Эту свою шутку Шаронов произносил примерно два раза в год, и людей, что ее не знали, практически не осталось. Попадались только прикомандированные или новенькие хирурги, оказавшиеся в штате госпиталя аккурат между теми самыми двумя разами.
Никто не улыбнулся, хотя ведущий обвел глазами всех за столом, ожидая реакции. Лишь Кульков, молодой лейтенант, и попросивший эти ножницы, смутился и покраснел, чего не смогла скрыть маска.
Операция шла третий час. Виктор ассистировал Шаронову. На столе перед ними лежал Жданов, чей химический ожог не оставил никаких шансов спасти нижний отдел кишечника – пришлось идти на резекцию.
Он, конечно же, ни в чем не признался, даже когда ему чуть ли не в нос ткнули двумя кусочками фольги. Не признался ни в том, что в них было, ни сколько таких бандеролей он отправил в кишечник.
Его поставили перед фактом: придется расстаться с частью кишечника из-за угрозы спаечного процесса. Предстояла резекция сигмовидной кишки и нисходящего отдела ободочной с выводом противоестественного ануса.
– Какать набок будешь, придурок, – безэмоционально сказал в глаза Жданову Шаронов вчера на обходе. – Как ежик резиновый, который шел и насвистывал. Той самой дырочкой в правом боку. Только у тебя в левом будет. Вот здесь, – и он ткнул пальцем Жданову в живот.

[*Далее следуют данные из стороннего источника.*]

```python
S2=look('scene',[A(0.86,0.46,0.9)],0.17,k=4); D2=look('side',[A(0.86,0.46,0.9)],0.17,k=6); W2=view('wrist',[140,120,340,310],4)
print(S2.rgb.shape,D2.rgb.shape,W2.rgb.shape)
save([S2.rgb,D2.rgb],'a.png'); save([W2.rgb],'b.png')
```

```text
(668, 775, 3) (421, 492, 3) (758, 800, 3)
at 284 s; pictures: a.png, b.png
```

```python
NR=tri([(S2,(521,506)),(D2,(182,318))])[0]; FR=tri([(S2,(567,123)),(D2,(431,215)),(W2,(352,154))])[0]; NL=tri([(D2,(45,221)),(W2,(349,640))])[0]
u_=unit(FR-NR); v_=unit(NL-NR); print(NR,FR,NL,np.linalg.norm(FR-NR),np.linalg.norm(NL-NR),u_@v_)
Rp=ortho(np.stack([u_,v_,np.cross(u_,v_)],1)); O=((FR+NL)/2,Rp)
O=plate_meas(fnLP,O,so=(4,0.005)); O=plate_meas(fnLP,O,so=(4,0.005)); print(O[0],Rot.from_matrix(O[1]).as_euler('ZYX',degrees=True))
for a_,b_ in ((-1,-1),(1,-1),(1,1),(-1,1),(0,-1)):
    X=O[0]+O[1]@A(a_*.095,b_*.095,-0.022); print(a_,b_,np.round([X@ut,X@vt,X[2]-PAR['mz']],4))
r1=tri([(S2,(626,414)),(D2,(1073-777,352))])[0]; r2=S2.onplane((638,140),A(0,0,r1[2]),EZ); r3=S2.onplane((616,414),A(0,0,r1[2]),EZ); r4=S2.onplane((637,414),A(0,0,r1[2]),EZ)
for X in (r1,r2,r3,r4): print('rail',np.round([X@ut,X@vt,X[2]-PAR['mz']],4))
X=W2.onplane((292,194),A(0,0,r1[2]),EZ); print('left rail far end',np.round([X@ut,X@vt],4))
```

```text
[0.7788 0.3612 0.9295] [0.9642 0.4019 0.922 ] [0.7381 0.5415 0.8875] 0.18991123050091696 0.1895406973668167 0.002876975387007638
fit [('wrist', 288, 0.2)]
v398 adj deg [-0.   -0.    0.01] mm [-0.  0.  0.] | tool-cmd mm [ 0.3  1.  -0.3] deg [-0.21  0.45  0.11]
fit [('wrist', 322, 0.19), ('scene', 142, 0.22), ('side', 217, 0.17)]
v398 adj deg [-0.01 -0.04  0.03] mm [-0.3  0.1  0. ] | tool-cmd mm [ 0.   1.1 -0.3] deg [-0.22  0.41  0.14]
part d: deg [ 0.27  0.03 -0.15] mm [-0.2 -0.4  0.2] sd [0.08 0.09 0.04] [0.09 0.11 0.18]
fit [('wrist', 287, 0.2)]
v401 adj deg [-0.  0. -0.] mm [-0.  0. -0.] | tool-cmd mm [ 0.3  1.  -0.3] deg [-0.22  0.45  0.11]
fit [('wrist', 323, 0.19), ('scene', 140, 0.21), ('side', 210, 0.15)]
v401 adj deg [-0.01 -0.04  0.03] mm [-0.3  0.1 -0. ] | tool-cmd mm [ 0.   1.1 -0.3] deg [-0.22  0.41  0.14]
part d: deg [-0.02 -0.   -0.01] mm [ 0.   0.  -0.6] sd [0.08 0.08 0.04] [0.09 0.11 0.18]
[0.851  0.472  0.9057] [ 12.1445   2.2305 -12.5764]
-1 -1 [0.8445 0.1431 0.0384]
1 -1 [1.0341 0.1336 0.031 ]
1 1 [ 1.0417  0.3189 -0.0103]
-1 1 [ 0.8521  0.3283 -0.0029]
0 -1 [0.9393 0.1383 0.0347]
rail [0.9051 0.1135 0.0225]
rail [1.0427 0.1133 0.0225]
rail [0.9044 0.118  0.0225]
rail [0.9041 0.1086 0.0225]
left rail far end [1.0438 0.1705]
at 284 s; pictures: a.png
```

– Когда? – спросил солдат.
– Завтра, – уточнил Шаронов. – Чего тянуть? Перфорации ждать или нового эпизода кровотечения? А через пару дней все там слипаться начнет. Если бы ты уксус выпил, мы бы пищевод спасти постарались. Но то, что у тебя в кишечнике бахнуло, – уксус и рядом не стоял…
– А потом? – Жданов не выглядел испуганным – скорее заинтересованным.
– Потом – недели через три или через месяц – восстановим кишечник. Соединим, я имею в виду. Новый не получится сделать, чтоб как в детстве… Если ты, конечно, захочешь, – Шаронов усмехнулся. – Потому что был такой человек – Марк Бернес. Слышал когда-нибудь?
Жданов пожал плечами.
– Да что вы сейчас знаете… Бернес – актер такой, в кино снимался. «Темная ночь», «Журавли» – нет?
В глазах у Алексея ничего не добавилось.
– Ну и ладно, – махнул рукой Шаронов. – Я к тому, что Бернес всю свою жизнь с колостомой прожил – не хотел операции. Боялся, наверное. Но поверь, Жданов, сложно из себя мачо изображать, когда у тебя на животе мешочек с говном прицеплен. Поэтому лучше восстановить.
– А служить я больше не буду?
– А хочется?
Жданов отрицательно замотал головой на подушке.
– Нет, с таким в армии не оставят, – успокоил Шаронов. – Домой поедешь. Это сто процентов, не переживай. И поэтому предупредить тебя хочу: ты больше с собой не делай ничего. Договорились? Уже все сделано, что нужно, – свидетельство о болезни у тебя в кармане. В округе подпишут – и на свободу с чистой совестью. Месяца через два будешь у мамки под крылом. Без метра кишечника.